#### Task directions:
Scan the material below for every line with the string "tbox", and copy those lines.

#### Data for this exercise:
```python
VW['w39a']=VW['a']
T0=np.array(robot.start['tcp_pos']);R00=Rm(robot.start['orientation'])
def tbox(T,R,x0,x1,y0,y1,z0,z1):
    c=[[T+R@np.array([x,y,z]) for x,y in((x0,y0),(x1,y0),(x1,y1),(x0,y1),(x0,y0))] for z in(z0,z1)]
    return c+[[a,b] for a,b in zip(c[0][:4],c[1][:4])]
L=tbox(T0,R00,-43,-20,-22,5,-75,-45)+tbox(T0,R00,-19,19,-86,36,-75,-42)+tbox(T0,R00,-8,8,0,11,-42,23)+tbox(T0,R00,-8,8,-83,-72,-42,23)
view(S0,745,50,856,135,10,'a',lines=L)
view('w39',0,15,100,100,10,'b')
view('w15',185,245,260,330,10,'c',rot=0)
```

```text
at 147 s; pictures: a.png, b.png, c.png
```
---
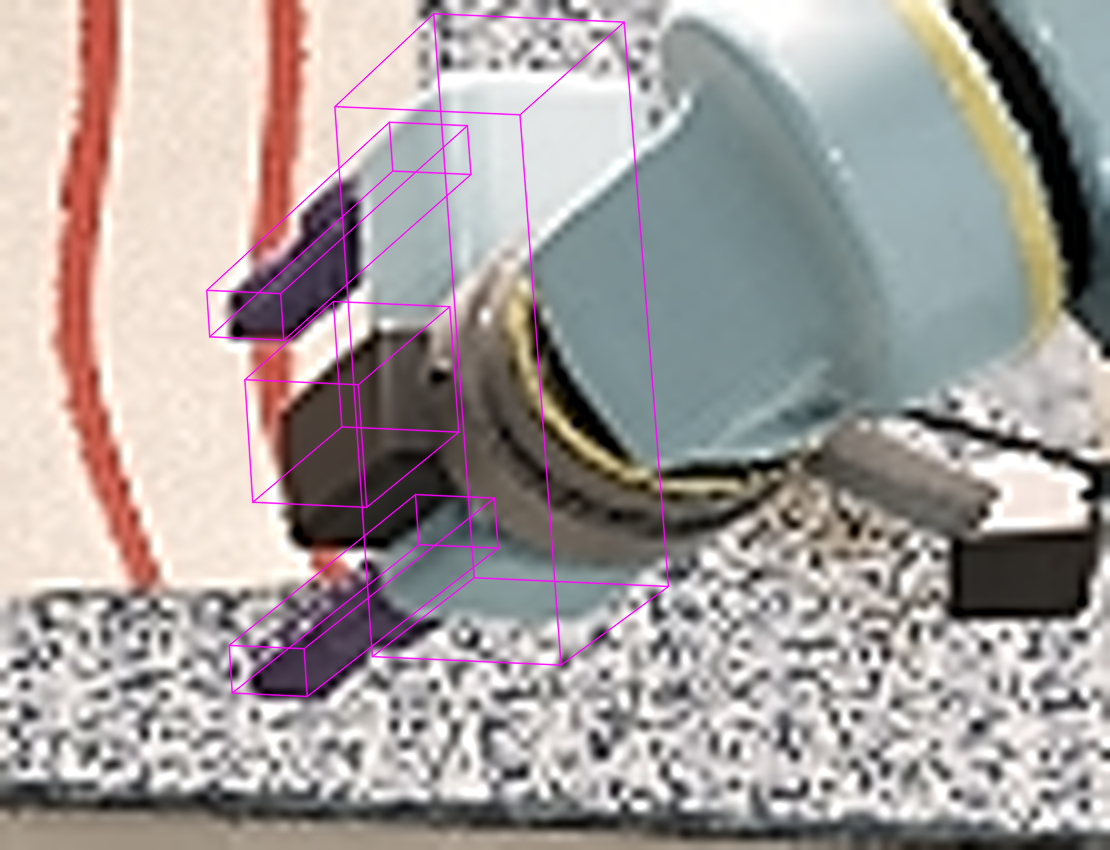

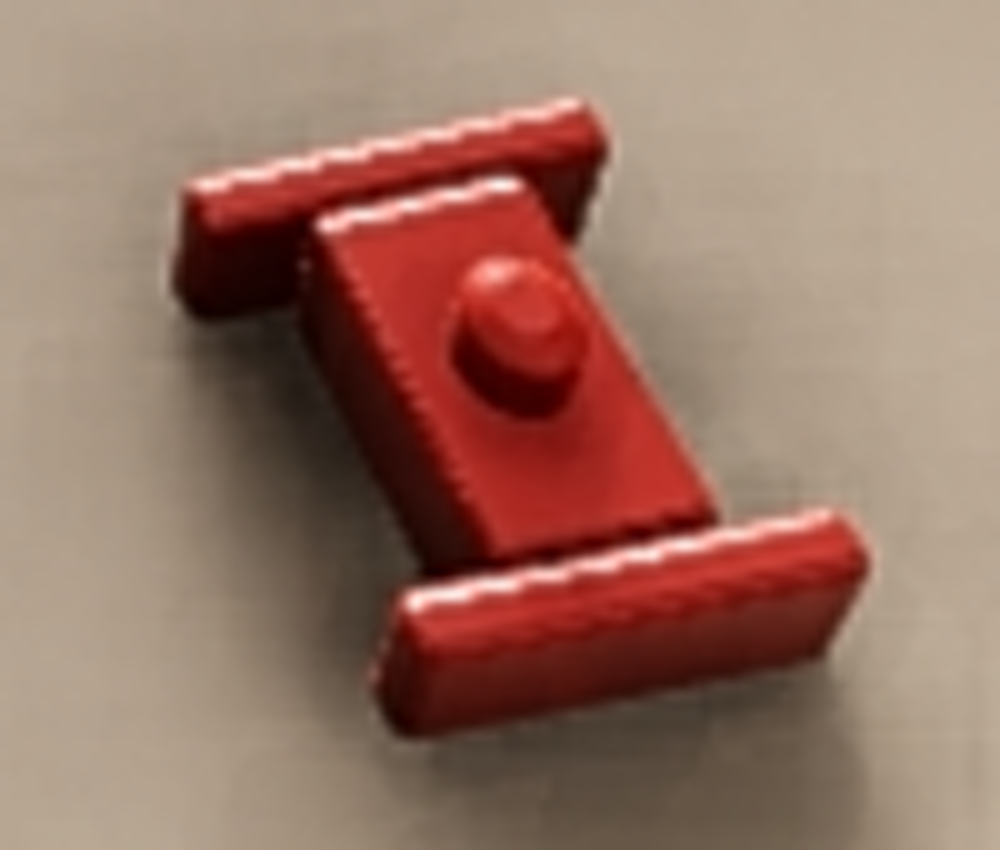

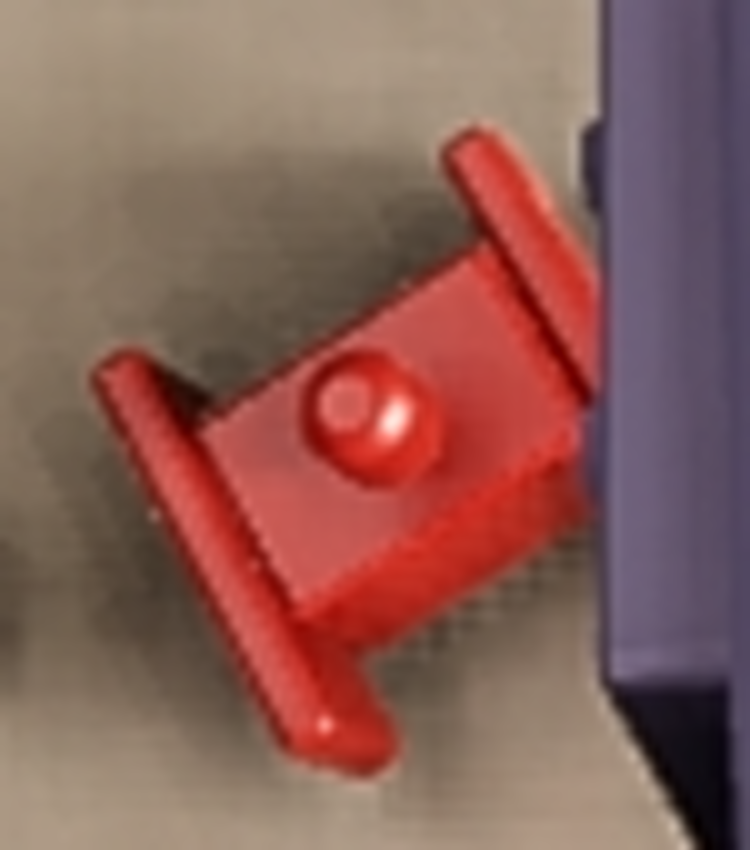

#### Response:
def tbox(T,R,x0,x1,y0,y1,z0,z1):
L=tbox(T0,R00,-43,-20,-22,5,-75,-45)+tbox(T0,R00,-19,19,-86,36,-75,-42)+tbox(T0,R00,-8,8,0,11,-42,23)+tbox(T0,R00,-8,8,-83,-72,-42,23)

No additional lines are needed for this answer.